My basic proposal would be to integrate the UBI and disability through a double-dipping rule. Now, leaving disability is an all-or-nothing, once-in-a-lifetime choice. If you attempt to get back to work is a failure, you are screwed. With a UBI in force, a person getting disability would at least have the UBI to fall back on. The UBI might be less than full disability is now, but the step down in benefits would be less for a person leaving disability. That would improve incentives for getting back to work, and also reduce incentives to spend on the legal representation a marginally disabled person needs to get on disability in the first place. I promise, I’ll expand on this in full in a coming separate post.
Tracy W
Feb 10 2017 at 6:29pm
@Dolan:
From your own figures on your website, tax deductions in the USA, excluding healthcare, average about $1,825 per capita. Therefore a family of four would be averaging about $7,300 per year in tax deductions, less than half of your $18,000 per year.
There presumably is some middle-class family of four that meets your description.

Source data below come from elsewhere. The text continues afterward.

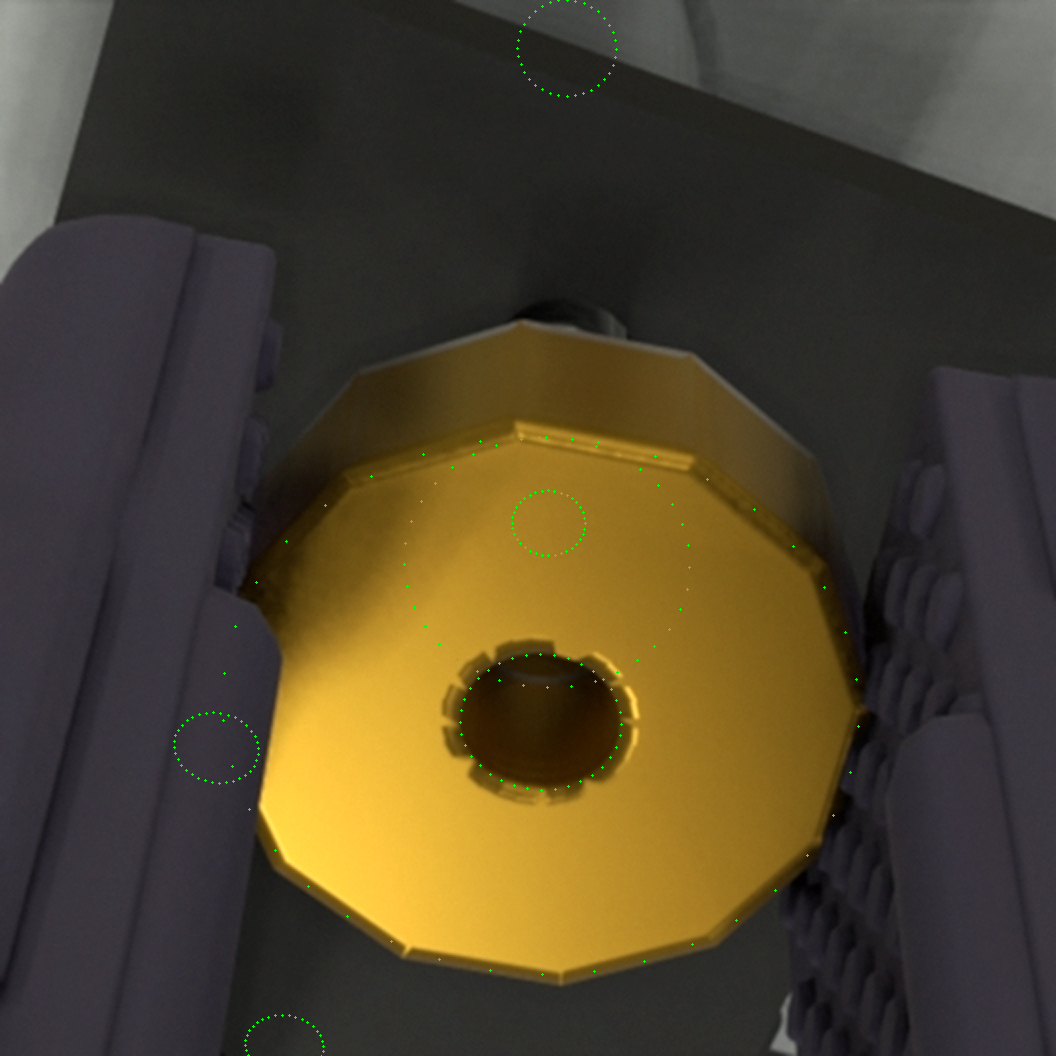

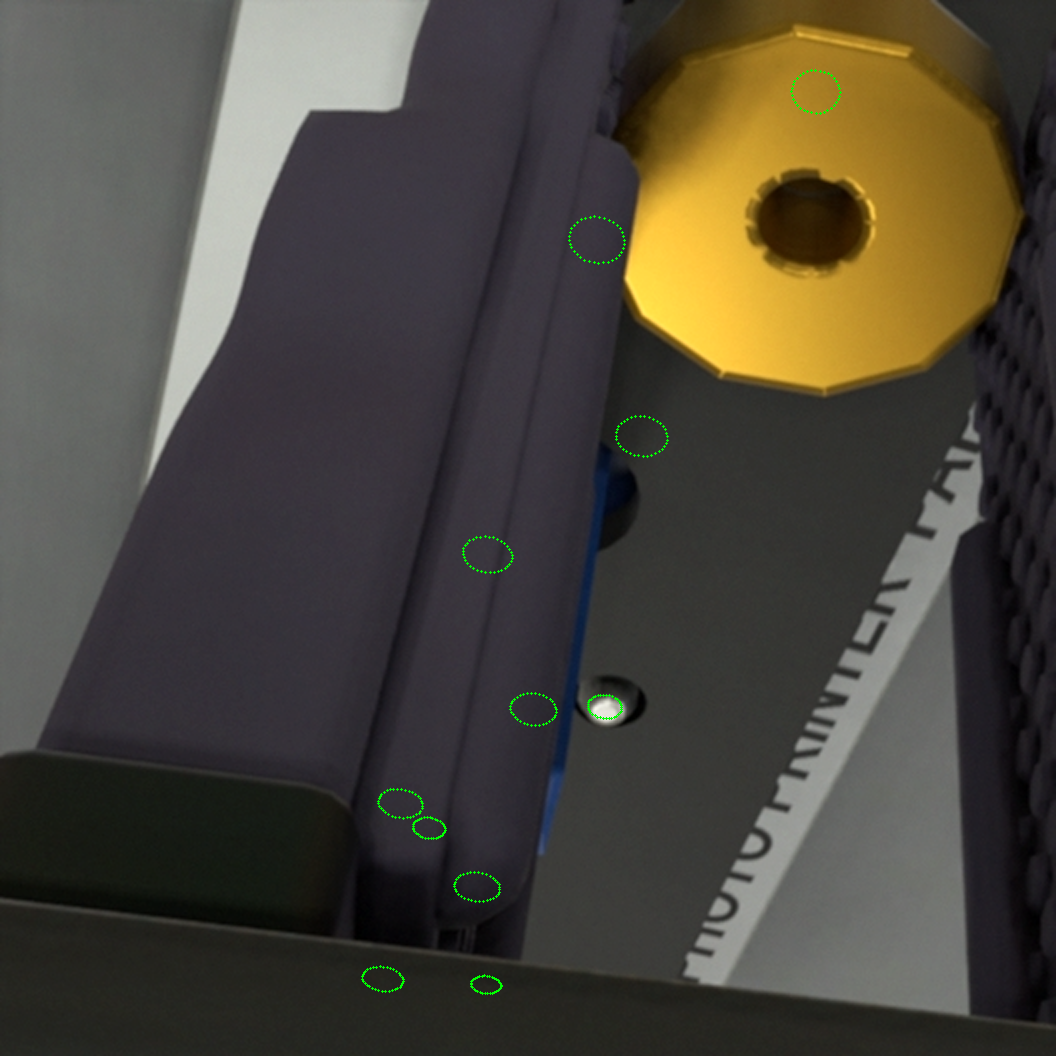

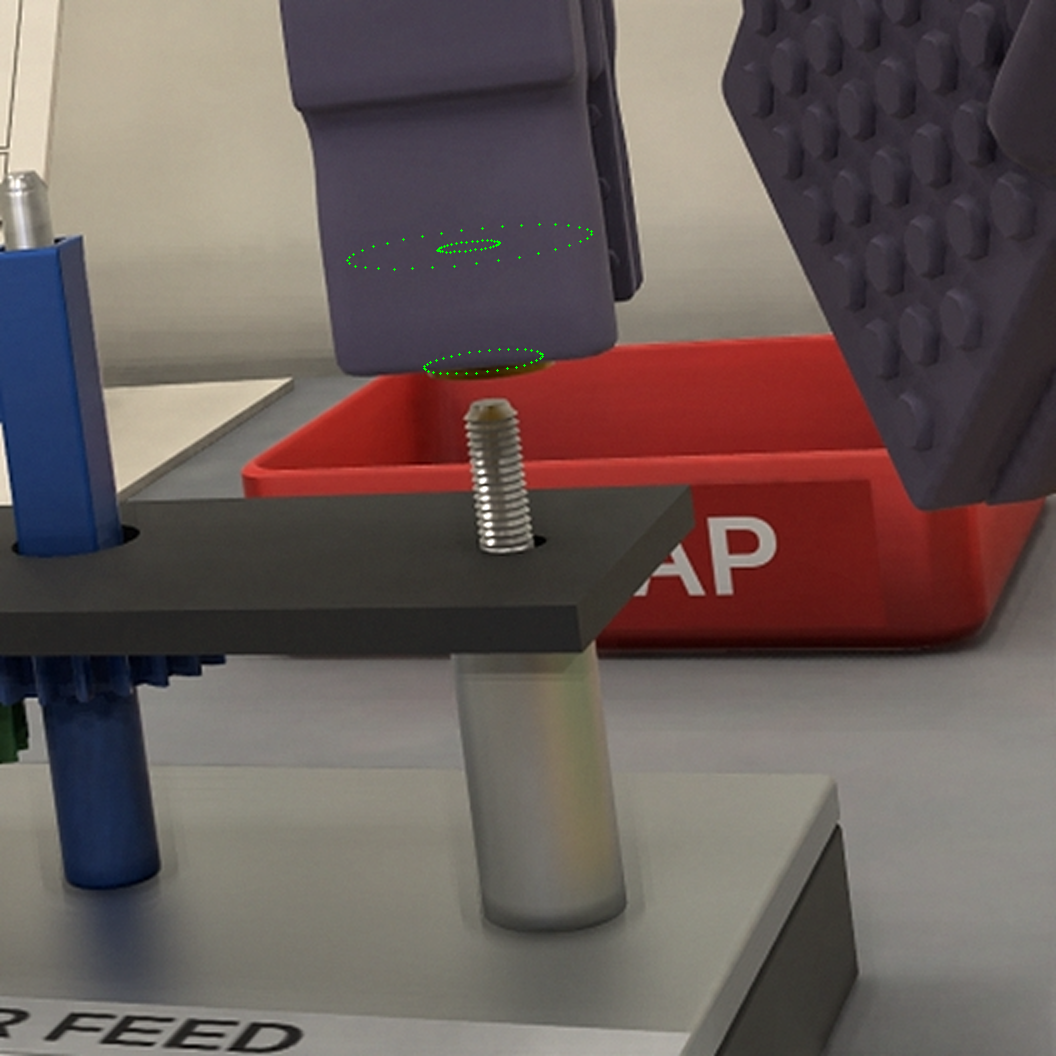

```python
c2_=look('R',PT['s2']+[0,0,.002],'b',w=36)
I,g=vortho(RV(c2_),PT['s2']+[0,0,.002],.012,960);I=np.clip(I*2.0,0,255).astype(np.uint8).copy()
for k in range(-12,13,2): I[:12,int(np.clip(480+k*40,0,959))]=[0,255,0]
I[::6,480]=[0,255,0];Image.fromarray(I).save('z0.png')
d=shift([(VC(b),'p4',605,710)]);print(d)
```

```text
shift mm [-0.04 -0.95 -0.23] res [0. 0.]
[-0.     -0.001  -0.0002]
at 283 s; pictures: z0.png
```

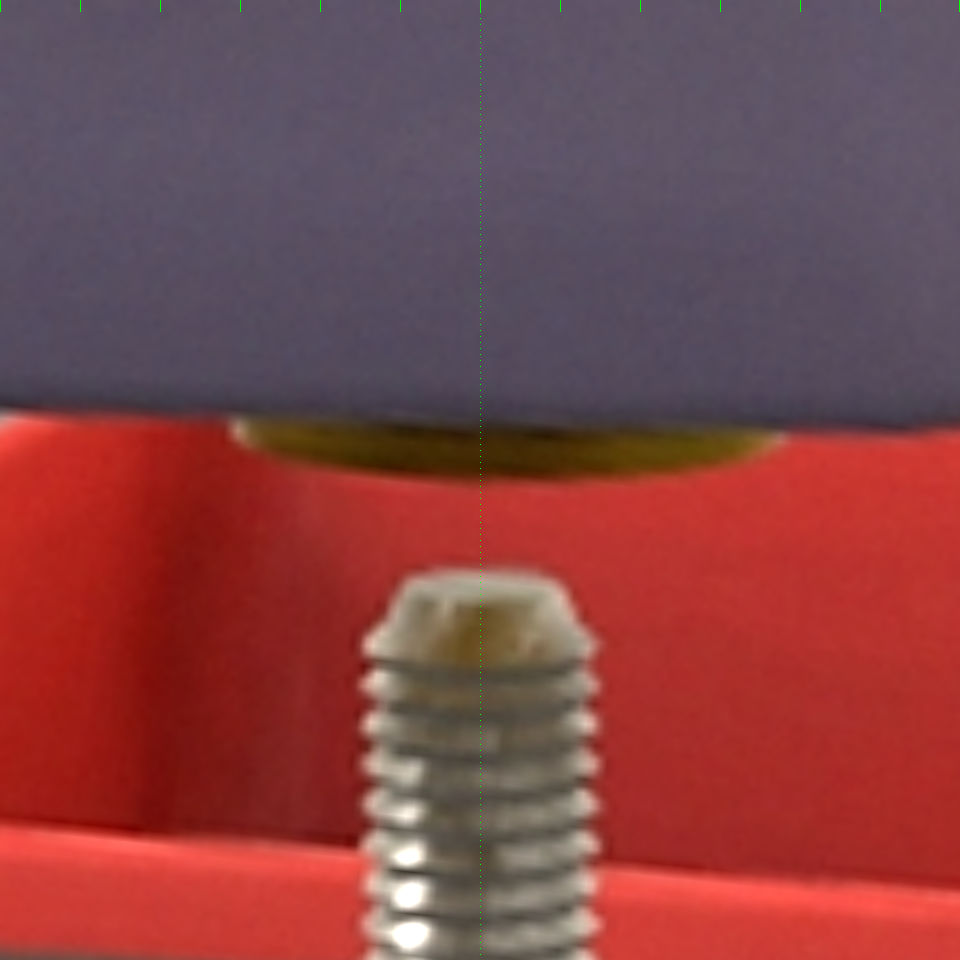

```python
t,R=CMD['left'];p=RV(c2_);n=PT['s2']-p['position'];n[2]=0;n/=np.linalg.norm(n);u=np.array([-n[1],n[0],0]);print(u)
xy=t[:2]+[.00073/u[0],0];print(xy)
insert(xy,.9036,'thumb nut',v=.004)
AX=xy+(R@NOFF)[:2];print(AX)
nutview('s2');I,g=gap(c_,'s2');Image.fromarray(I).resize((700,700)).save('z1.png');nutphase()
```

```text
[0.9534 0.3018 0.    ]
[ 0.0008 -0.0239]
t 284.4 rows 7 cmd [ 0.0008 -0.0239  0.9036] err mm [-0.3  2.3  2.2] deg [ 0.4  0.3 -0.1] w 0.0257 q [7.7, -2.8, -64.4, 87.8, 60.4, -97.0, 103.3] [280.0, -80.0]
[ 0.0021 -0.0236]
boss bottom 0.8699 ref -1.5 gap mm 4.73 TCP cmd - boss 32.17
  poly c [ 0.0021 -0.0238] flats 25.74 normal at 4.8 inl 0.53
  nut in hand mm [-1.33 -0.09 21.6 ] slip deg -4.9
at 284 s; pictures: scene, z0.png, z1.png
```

But a UBI would affect everyone (the name “universal” is a bit of a giveaway). You have not shown any evidence to disprove Caplan’s claim in general.
Ed Dolan
Feb 10 2017 at 7:37pm
Tracy– Dang, you have the toughest questions.
I’ll have to go over the math for a more complete answer. I need to do an update of my “affordable” post, anyway. And you are right, the example I gave in this comment is just a “what if,” I don’t mean it as an average.

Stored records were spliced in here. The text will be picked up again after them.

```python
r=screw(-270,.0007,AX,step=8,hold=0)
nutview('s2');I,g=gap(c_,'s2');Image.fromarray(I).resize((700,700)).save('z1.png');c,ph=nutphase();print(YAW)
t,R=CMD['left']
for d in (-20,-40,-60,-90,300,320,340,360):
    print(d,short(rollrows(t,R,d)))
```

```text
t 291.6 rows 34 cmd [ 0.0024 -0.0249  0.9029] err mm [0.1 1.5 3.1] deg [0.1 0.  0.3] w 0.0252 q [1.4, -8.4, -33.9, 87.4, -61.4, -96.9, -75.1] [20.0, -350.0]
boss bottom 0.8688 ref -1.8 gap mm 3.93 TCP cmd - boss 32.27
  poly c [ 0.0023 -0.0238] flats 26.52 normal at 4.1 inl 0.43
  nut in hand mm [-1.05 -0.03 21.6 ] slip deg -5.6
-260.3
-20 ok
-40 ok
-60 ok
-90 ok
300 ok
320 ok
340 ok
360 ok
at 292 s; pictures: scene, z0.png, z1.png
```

A couple of questions. One is, what particular post did you get the $1,825 from? Hard to refute since I can’t recall the exact source of that number.
Another is, are you including “standard deductions” or only itemized deductions in the $1,825? Standard deductions are way bigger than your number–$12,600 for a married couple, according to that linked source. Also, are you taking Social Security into account? Finally, is your (or my) $1,825 the average for all taxpayers, or for those in the middle class range?
In short, I am not sure how strong your point is without some more numbers to work with. But thanks for bringing it up.
Tracy W
Feb 11 2017 at 5:58pm
@Dolan:
The $1,825 figure is from http://www.economonitor.com/dolanecon/2014/01/13/could-we-afford-a-universal-basic-income/
To quote from your post linked above:
You also mention the personal exemption in that post. To quote your post, again:
Switching back from your post to your comment here, you say:
The numbers are yours. And, as you’re proposing the policy, the burden of proof is on you too.
Hazel Meade
Feb 13 2017 at 10:41am
I have a friend of a friend who is on disability and I have heard, not sure if true, that if he got a job and got off disability he would be required to pay back the disability benefits.
Anyone know if there is any credence to that?
Not sure what the cause of his disability is, I think mental health related.